States are investing millions in contracts with companies like Deloitte, Accenture, and Optum to comply with the One Big Beautiful Bill Act, a law that is expected to strip health and food benefits from millions of low-income Americans. The law requires states to update their eligibility systems for Medicaid and the Supplemental Nutrition Assistance Program (SNAP), leading to increased bureaucratic hurdles and potential coverage losses. A Congressional Budget Office report estimates that by 2034, approximately 7.5 million people will lose Medicaid coverage, and 2.4 million will lose food assistance. In five states, initial estimates for system upgrades total at least $45.6 million.

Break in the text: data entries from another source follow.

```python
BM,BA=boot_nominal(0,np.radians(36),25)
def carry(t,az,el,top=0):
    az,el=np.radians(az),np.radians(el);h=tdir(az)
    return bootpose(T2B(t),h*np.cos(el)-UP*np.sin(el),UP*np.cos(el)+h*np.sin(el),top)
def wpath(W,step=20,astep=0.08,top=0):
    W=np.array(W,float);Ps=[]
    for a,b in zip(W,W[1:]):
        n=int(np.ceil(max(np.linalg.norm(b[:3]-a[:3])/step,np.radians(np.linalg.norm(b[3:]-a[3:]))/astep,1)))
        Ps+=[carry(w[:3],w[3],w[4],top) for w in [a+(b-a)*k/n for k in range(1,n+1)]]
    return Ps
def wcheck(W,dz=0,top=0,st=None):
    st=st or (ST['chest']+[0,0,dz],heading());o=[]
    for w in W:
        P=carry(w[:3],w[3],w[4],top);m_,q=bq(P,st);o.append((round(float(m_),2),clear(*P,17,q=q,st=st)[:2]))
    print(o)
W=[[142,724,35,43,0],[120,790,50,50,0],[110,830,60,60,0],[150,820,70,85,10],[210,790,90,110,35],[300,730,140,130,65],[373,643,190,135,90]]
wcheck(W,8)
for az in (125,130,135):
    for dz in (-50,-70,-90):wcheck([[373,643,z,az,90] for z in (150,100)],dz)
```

Major changes, including work requirements for Medicaid recipients, are set to begin this year and will affect millions across 42 states and the District of Columbia.
Why It Matters
The One Big Beautiful Bill Act marks a significant shift in Medicaid policy, as it introduces work requirements for enrollees for the first time since the program’s inception in 1965. This legislative change is expected to complicate access to essential health services for low-income individuals, with data indicating that nearly two-thirds of adult Medicaid recipients are already employed. The financial implications are substantial, with states incurring costs to implement these changes while potentially saving money by reducing the number of beneficiaries. Historical data and current estimates highlight the profound impact this law will have on health coverage and food assistance for vulnerable populations.